Monday, October 28, 2013

Adolescence is a Powerful Force

Carrie
Directed by Kimberly Peirce
Three Stars

By Rollan Schott

One of the interesting aspects of Brian De Palma’s “Carrie”, the 1976 horror classic about repressed sexuality and the power of femininity, was that it was written (novel and screenplay) and directed by men. It’s an odd band to be writing a feminist anthem, but what De Palma’s “Carrie” became, amidst the whir of testosterone involved in the production, was a parable about the Darwinian cruelty of high school and, perhaps more importantly, a paranoid allegory of masculine insecurity, of the buried power of the women that a male-centric society dares to subjugate. It worked both as a sardonic revenge fantasy and as a cautionary tale, and felt all the more dangerous and startling for managing both.


Kimberly Peirce’s remake of the famed Stephen King novel, of the tortured high school senior with untamed telekinetic powers, is not nearly as audacious the feat that De Palma’s was, but it does enjoy the distinct advantage of having been made by a woman, an worthwhile perspective for this material, and one that makes this an intriguing thriller in its own right, if you can forgive the long shadow of the predecessor that shrouds it. Peirce’s film is more product than De Palma’s, glossier, heavier on surfaces but with less visceral unease. She has effectively graduated this material from low-budget cult bait to full on pop art, and if it doesn't have the immediate potency of De Palma’s, its accessibility does make some of this story’s basic themes, such as the way Carrie’s developing powers act as a basic parallel for mysterious and powerful changes her body is enduring, more available.

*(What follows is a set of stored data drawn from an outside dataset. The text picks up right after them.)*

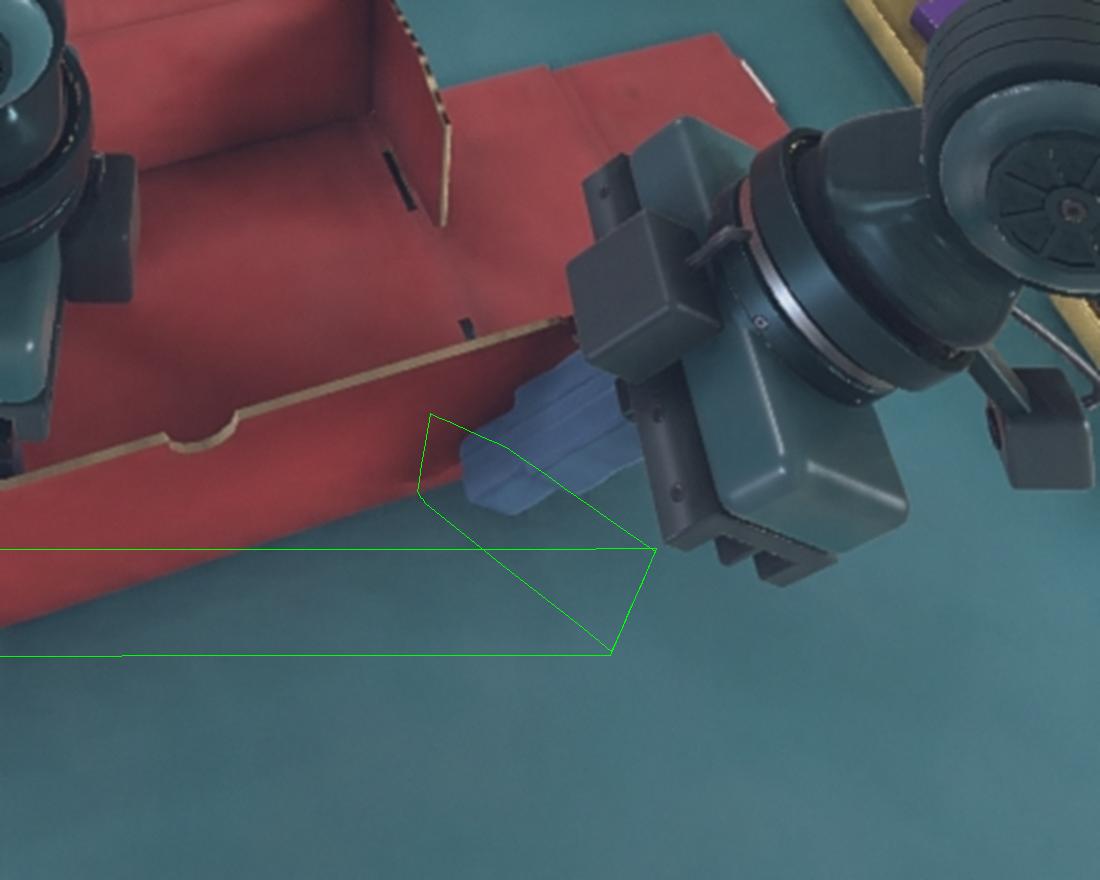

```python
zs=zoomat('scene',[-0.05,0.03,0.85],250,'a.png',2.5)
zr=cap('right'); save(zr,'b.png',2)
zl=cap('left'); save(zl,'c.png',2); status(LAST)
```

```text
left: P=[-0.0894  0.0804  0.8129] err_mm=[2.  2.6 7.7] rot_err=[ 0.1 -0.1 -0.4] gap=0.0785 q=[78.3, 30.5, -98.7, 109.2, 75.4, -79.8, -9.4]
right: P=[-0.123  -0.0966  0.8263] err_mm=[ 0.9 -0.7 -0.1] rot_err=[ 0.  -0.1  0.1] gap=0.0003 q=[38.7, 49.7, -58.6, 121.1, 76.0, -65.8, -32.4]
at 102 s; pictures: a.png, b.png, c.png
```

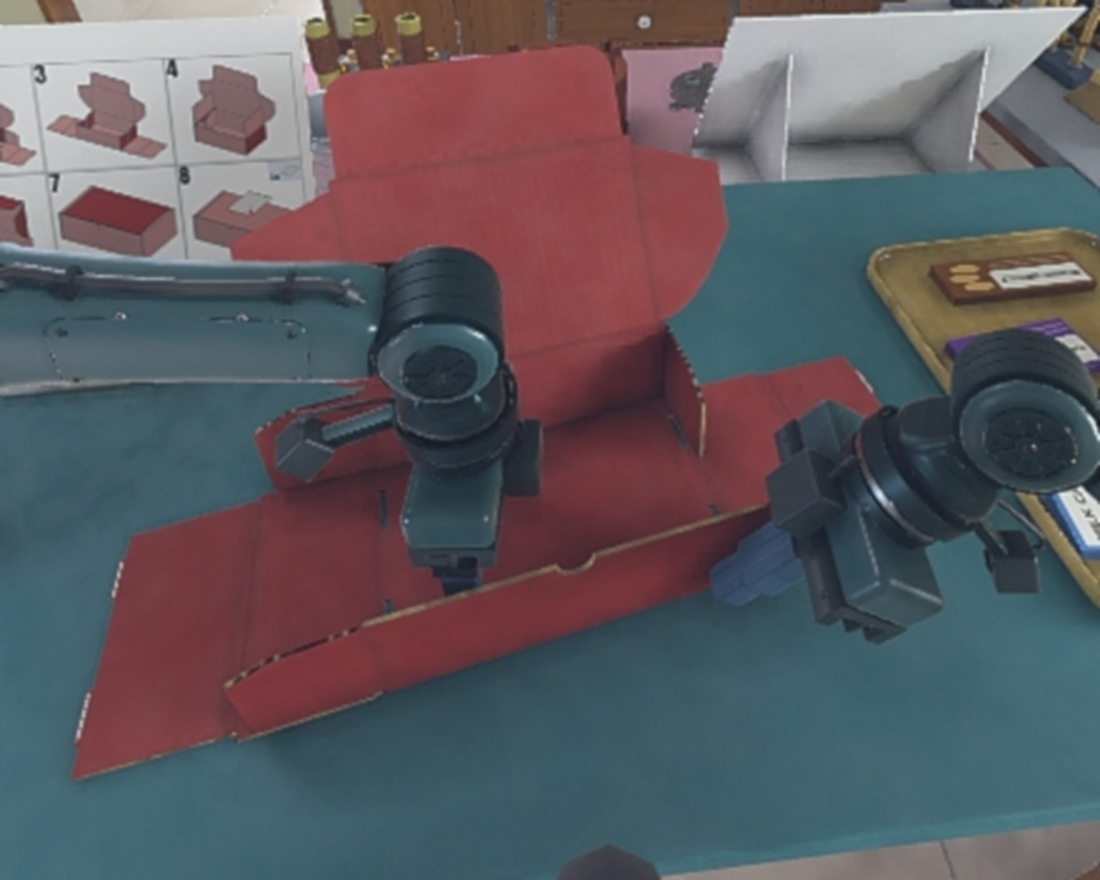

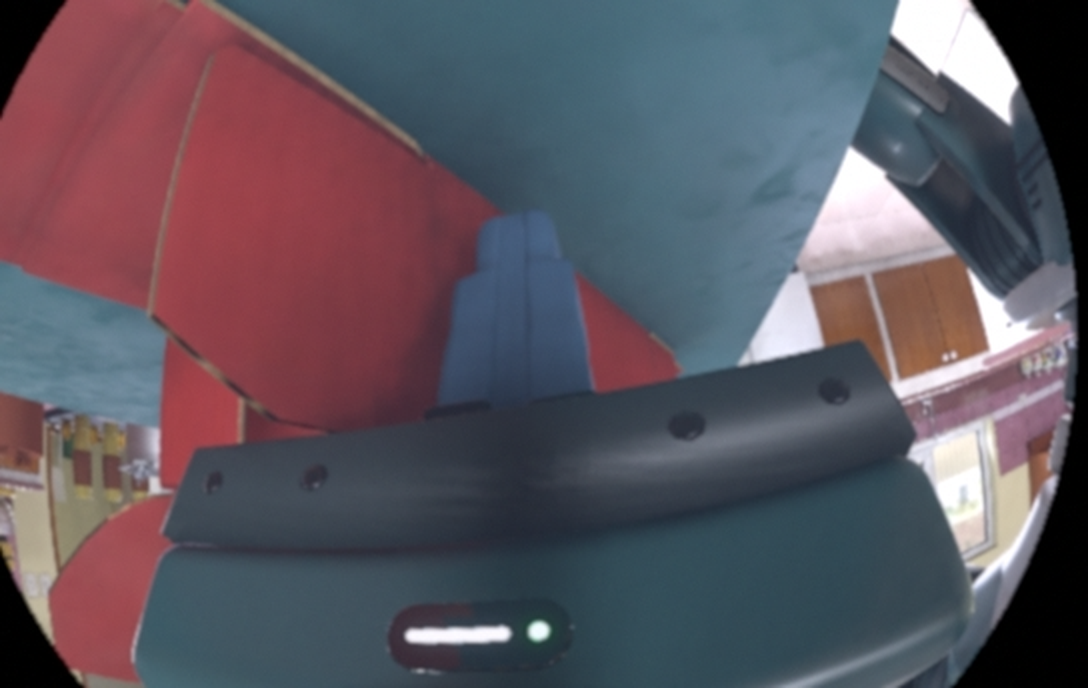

But what Peirce’s and De Palma’s films do have in common are the strength and courage of their lead performances, here Chloe Grace Moretz in the titular role and Julianne Moore as her domineering and dysfunctionally religious mother. This is acting without a net, and one should stop to appreciate the hubris necessary to take on roles so perilously close to the absurd, to step so far out on to the edge and fight back the vertigo. Moore especially, as Carrie’s mother, is misogynist in a fetishistic way, dwelling relentlessly on the deep-seated contempt for women in Christian texts. She self-mutilates, thumping her head on walls and smacking her temples with coiled fists, punishing herself ceaselessly for the child she born out of wedlock. She moves obliviously about her house in a servile daze. Hers is a ridiculous character, but Moore sells it with vigor, and with a director who seems to understand horror’s proximity to comedy the effect is more upsetting than laughable.

And then there’s Moretz, who already at 16 has produced a wealth of performances within material that should seem taxing to her maturity. Since having faced down a psychopathic Ryan Reynolds in “The Amityville Horror” in 2005, she has turned up in “Texas Killing Fields”, the dark vampire film “Let Me In”, the ultra-violent “Kick-Ass” and its sequel, and now here, where the very youth she seems to have sidestepped for her career is itself upon the sacrificial altar. Sissy Spacek, in her iconic performance from the original film, was impish and pasty, withdrawn in a manic and terrified way. But Moretz’ Carrie is a pitifully pretty, forlorn loner, a girl for whom the revelation of her exquisite beauty on prom night is startling to everyone but us, because the waning of her innocence had already provoked an inevitable sympathy.


But Carrie was invisible, her attractiveness hiding in plain site. Her isolation was not suffocating but empty, and baffling in a superficial and materialistic high school culture where pretty girls like Carrie should enjoy an effortless celebrity. Early in the film she is informed frankly, after her traumatic and humiliating first period in the locker room, that she’s a “woman” now. It is a charge applied prematurely, mistakenly equating a girl’s maturity with her sexual development, and it is that very misunderstanding, of that turbulent whirlwind of late adolescence, that this film is predicated on. “Carrie” is an affecting allegory for the terrifying powers of sexuality, and the uncharted mysteries of puberty, and the way that that confusion manifests itself as insecurity and is expelled outward like a violent quasar into a society ill-equipped to support it. Carrie is but one, but she is also, articulately, that society, her power our fear, her fear our regret.